Chicken meatballs in broth, flavorful and delicate at the same time. They are very soft and a valid alternative to beef broth or the classic chicken thigh broth. Generally, when preparing meat broth one tends to choose cuts that aren’t too dry, but boiled meat is often not much liked. The broth with chicken meatballs is delicious; for the preparation you’ll need chicken breast, boiled potato, carrots, sandwich bread and Parmesan. This dish solves the first course problem: with the flavorful broth you can dress pasta and you won’t have to worry about the second course, which you can enjoy the same day or save for the next day, perhaps accompanied by a side dish. So all that’s left is to try and taste!
- Difficulty: Easy
- Cost: Medium
- Preparation time: 30 Minutes
- Cooking time: 1 Minute
- Portions: 6
- Cooking methods: Stovetop
- Cuisine: Italian
Ingredients
- 1.54 lbs chicken breast
- 3.5 oz carrot
- 5.3 oz potato
- 1/2 cup grated Parmesan cheese
- 3 slices sandwich bread
- salt
- 1 onion
- 1 stalk celery
- 6 cherry tomatoes
- 8.5 cups water
- Parmesan rind (optional)
- 2 carrots
- oil
- 1 teaspoon vegetable bouillon cube
Tools
- Food processor
Preparation
First, clean the potato, cut it into cubes and boil it, adding a little salt to the water.
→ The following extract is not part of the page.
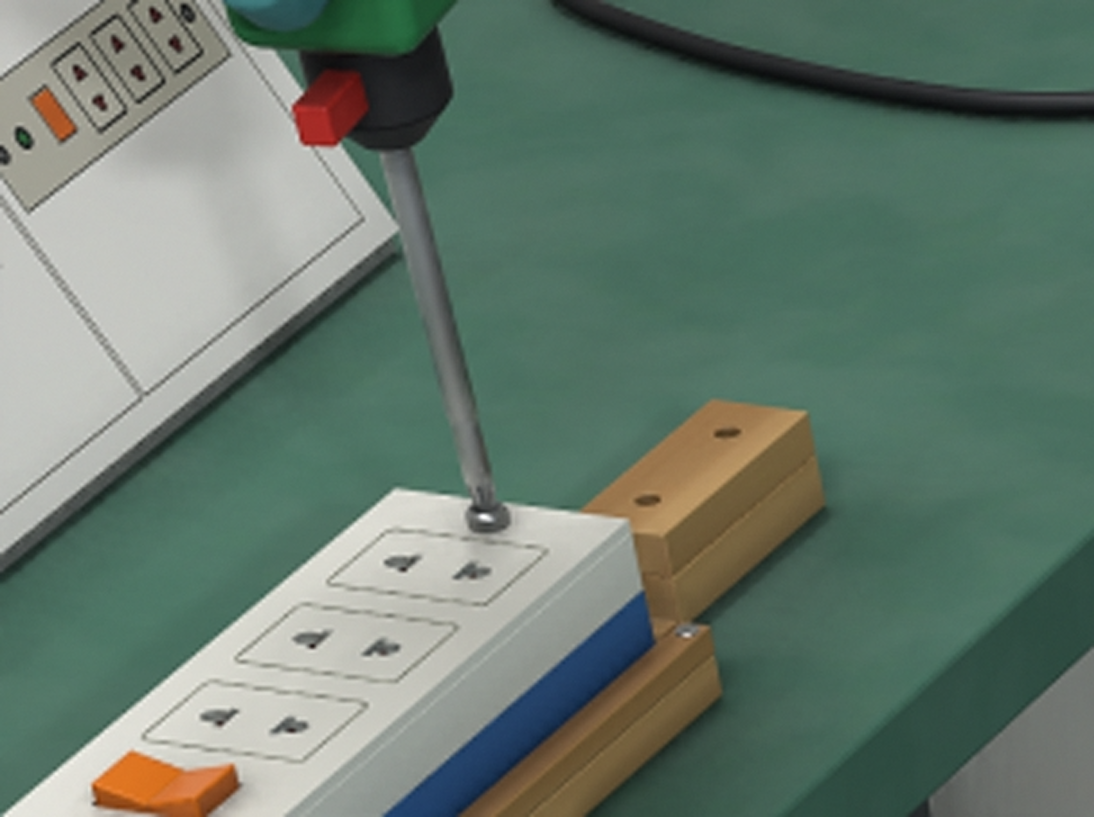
Peel the carrot and cut it into pieces, then place it in the food processor.
Add the chicken breast cut into pieces.
Chop.
Drain the potato and add it together with the chicken breast and carrots.
Process well.
Move the mixture to a container and add the Parmesan and a pinch of salt.
Tear the slices of bread and put them in the food processor.
Chop and pour it into the container with the chicken breast.
Mix well so the bread is fully incorporated.
Form balls of about 1–1.5 oz (30–40 g).
Coat the meatballs in breadcrumbs.
Meanwhile, if you haven’t prepared the broth, place the meatballs in the refrigerator.
Prepare the broth by adding a drizzle of oil, onion, celery, salt, cherry tomatoes and the water. Cook covered for 40 minutes.
At the end of cooking, take the meatballs and add them one at a time to the broth.
Cook for 15 minutes.
The chicken meatballs in broth are ready.
Tip
The chicken meatballs will not be dry or tough at all and if you have leftovers, you can safely store them in the refrigerator for about 2 days.